These wholly conclusory allegations fail to state a claim upon which
relief can be granted. To the extent Kamakau is asserting a claim for breach of
contract (as the title of the claim suggests), Kamakau has failed to allege even the
basic elements of a breach of contract claim, much less factual allegations to
support this claim. See Iqbal, 129 S. Ct. at 1949 (stating that Rule 8 requires more
than “the-defendant-unlawfully-harmed-me accusation[s]” and “[a] pleading that
8
offers labels and conclusions or a formulaic recitation of the elements of a cause of
action will not do”). Kamakau fails to identify (1) the contract at issue; (2) the
parties to the contract; (3) whether Kamakau performed under the contract; (4) the
particular provision of the contract allegedly violated by the parties; (5) when and
how the parties allegedly breached the contract; or (6) how Kamakau was injured.
See Velez v. The Bank of N.Y. Mellon, 2011 WL 572523, at *3 (D. Haw. Feb. 15,
2011) (explaining elements of breach of contract claim); Otani v. State Farm Fire
& Cas. Co., 927 F. Supp. 1330, 1335 (D. Haw. 1996) (“In breach of contract
actions, [ ] the complaint must, at minimum, cite the contractual provision
allegedly violated.
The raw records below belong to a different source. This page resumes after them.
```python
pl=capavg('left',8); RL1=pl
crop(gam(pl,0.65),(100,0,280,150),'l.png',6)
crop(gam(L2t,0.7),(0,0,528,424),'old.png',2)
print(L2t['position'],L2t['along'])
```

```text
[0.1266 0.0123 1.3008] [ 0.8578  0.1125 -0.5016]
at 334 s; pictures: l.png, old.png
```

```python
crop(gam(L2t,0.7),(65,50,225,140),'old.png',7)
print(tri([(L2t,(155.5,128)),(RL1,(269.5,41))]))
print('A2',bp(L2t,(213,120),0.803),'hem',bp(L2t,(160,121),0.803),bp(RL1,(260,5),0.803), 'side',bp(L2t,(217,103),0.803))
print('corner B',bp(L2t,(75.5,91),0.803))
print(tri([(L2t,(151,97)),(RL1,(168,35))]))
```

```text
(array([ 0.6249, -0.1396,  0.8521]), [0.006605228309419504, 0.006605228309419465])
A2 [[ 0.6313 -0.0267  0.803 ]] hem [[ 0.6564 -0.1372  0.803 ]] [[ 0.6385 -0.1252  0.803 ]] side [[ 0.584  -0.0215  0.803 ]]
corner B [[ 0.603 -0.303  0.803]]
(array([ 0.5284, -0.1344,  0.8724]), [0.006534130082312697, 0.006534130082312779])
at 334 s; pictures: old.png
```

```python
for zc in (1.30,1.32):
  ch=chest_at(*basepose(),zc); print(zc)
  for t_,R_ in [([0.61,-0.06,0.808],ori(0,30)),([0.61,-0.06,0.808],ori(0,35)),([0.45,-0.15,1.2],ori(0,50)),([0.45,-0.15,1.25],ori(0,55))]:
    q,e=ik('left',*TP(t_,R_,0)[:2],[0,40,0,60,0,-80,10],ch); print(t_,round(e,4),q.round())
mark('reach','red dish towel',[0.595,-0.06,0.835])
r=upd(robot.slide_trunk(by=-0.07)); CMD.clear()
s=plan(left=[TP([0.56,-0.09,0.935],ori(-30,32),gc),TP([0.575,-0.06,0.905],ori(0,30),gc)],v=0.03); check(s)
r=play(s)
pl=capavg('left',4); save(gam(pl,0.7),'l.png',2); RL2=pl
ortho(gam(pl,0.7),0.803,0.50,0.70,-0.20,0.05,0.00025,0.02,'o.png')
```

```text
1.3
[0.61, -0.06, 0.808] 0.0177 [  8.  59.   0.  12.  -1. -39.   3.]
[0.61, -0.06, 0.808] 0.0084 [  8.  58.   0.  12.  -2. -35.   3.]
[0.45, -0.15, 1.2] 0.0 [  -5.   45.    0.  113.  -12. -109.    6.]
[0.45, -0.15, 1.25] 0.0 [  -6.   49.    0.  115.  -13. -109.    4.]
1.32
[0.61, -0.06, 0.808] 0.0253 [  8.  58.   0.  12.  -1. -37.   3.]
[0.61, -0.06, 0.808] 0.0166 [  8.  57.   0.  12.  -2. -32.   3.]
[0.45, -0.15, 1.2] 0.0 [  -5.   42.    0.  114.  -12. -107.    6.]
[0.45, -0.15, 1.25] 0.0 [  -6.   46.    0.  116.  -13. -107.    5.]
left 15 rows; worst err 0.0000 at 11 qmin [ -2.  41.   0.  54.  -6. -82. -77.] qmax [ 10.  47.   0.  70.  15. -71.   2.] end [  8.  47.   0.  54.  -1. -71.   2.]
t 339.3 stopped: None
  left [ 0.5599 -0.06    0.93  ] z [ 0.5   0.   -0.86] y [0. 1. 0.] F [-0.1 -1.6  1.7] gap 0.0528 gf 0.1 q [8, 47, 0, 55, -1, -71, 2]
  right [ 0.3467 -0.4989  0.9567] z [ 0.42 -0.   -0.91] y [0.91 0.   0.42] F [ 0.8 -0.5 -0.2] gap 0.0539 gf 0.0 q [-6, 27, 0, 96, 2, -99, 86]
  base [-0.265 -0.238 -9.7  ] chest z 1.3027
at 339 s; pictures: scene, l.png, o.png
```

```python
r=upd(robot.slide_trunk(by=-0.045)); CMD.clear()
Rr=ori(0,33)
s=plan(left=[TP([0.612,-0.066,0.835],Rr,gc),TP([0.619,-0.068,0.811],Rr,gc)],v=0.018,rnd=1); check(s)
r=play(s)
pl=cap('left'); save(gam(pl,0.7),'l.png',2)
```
Generalized allegations of a contractual breach are not
sufficient.”). Indeed, the Kamakau’s allegations are so wholly deficient the court
cannot discern what each party did and how such actions form the basis of a breach
of contract claim.
To the extent that Kamakau is attempting to assert some sort of
slander of title claim on the basis that the transfers of the note and mortgage
somehow injured Kamakau’s interest in the subject property, such claim appears to
be based on an assertion that any assignments of the note and/or mortgage are
invalid. But as explained in Velasco v. Sec. Nat’l Mortg. Co., --- F. Supp. 2d ----,
2011 WL 4899935, at *4 (D. Haw. Oct. 14, 2011), a borrower cannot challenge an
9
assignment that he was not a party to:
In Hawaii, “[g]enerally ‘third parties do not have
enforceable contract rights. The exception to the general
rule involves intended third party beneficiaries.’” Ass’n
of Apartment Owners of Newton Meadows v. Venture 15,
Inc., 115 Haw. 232, 167 P.3d 225, 262 (2007) (citing
Pancakes of Haw., Inc. v. Pomare Props. Corp., 85 Haw.
300, 944 P.2d 97, 106 (Haw. App. 1997)). “A third party
beneficiary is one for whose benefit a promise is made in
contract but who is not a party to the contract.” Id.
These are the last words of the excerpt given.